Il tempo trascorso da allora ha dato ragione a molte tesi di questo saggio, come quelle che seguono. Avrei certamente preferito avere avuto torto.

«Livellando le menti verso il basso, il facile, il ludico, la scuola di Berlinguer si illude forse di rinviare l’eccellenza ai dottorati e ai corsi post-universitari, creando in questo modo una casta di scribi, di nuovi mandarini capaci di decidere, progettare, sapere mentre sotto di loro una massa di incolti – ma tutti rigorosamente forniti di diploma o perfino di laurea – si diverte con i videogiochi, qualunque sia il loro travestimento. Si tratta di un’illusione poiché l’eccellenza non nasce mai dal nulla ma da una media tenuta quanto più alta possibile. Il modello scolastico statunitense, classista ed elitario, mostra da tempo il suo fallimento ma i pedagogisti “democratici” e i loro ministri sembrano ignorarlo» (pp. 34.35)

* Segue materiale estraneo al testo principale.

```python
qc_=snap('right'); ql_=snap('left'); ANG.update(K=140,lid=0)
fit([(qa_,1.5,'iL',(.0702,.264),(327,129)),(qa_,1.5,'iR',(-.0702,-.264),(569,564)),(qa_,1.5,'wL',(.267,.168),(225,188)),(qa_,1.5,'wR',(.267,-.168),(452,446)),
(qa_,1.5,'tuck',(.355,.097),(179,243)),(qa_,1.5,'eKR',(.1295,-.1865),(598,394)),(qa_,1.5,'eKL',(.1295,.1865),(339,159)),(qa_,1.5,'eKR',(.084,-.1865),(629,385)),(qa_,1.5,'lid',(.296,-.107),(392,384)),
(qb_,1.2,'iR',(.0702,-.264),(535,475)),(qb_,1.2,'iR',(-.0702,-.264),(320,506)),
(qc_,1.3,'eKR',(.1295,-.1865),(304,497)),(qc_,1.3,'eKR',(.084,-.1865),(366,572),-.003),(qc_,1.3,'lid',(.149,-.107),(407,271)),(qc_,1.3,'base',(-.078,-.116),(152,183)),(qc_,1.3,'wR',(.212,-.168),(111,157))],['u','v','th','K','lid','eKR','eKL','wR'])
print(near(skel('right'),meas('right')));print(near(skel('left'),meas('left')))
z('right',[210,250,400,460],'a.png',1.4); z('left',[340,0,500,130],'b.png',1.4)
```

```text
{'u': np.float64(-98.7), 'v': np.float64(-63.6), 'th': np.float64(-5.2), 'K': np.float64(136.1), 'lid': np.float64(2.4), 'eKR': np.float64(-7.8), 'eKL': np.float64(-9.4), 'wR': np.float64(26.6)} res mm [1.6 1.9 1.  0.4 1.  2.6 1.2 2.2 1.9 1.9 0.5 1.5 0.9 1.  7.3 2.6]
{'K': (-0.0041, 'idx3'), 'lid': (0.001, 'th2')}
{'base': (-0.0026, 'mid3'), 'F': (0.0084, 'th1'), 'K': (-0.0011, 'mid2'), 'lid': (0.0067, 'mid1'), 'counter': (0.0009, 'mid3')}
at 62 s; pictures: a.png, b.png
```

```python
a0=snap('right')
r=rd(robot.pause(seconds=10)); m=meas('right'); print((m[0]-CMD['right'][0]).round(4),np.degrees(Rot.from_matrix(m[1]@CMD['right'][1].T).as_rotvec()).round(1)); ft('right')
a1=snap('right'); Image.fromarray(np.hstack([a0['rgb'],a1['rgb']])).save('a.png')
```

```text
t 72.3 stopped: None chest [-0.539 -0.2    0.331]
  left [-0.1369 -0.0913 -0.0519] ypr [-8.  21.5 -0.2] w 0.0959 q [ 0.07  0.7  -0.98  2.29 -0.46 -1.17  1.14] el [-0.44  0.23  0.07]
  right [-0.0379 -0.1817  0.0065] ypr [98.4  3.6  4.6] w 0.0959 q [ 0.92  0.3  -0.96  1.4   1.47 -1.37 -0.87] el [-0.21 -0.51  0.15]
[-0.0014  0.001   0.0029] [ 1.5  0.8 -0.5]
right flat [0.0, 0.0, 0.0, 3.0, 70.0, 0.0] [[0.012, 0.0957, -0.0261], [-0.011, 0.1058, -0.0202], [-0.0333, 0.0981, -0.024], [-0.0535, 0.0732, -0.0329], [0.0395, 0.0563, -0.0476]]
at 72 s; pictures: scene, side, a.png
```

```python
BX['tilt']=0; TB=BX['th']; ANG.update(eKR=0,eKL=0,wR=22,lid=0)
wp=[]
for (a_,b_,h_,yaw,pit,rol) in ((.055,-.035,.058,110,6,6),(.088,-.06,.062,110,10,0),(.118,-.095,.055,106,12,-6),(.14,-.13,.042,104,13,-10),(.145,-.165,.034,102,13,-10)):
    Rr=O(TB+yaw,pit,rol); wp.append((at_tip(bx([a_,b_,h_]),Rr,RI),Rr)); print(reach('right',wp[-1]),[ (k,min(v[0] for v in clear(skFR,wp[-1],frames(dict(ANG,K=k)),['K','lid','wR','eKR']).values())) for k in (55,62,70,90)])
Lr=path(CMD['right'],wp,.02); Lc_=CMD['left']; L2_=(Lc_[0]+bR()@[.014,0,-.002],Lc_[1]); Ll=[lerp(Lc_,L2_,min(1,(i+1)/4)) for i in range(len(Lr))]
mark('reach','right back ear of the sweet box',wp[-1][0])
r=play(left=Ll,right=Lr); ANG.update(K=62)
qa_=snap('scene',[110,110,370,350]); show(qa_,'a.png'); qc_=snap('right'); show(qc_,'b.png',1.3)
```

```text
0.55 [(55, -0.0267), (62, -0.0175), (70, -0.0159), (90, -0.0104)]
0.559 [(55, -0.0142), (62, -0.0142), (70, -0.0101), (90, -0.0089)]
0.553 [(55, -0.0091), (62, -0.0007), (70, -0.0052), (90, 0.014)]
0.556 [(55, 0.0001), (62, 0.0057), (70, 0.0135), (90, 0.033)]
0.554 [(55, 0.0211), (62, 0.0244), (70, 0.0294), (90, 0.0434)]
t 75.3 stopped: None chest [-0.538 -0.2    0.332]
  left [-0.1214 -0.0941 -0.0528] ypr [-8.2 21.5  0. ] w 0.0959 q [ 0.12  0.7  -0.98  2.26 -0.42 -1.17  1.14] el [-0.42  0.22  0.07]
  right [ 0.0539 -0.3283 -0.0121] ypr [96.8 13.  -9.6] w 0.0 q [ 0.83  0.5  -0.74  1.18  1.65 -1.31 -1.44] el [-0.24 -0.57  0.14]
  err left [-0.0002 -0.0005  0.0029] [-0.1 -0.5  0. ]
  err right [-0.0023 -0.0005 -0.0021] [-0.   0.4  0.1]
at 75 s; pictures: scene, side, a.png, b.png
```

«Il privare le nuove generazioni degli strumenti critici propri della razionalità greca e trasmessi a noi dalle più diverse culture che si sono incontrate nel Mediterraneo e in Europa -la problematicità del dialogo socratico-platonico, la logica di Aristotele, il metodo euclideo, la fIlologia alessandrina – è una scelta funzionale all’imbonimento commerciale e ideologico che è il vero obiettivo dei mezzi di comunicazione di massa. Da tempo negli USA, e sempre più in Italia, se gli studenti non riescono a soddisfare i requisiti di una buona preparazione, si preferisce la facile scorciatoia dell’abbassare il livello delle richieste e degli obiettivi piuttosto che incrementare davvero il rendimento con una serie di strategie inevitabilmente selettive e quindi politicamente poco corrette» (p. 45).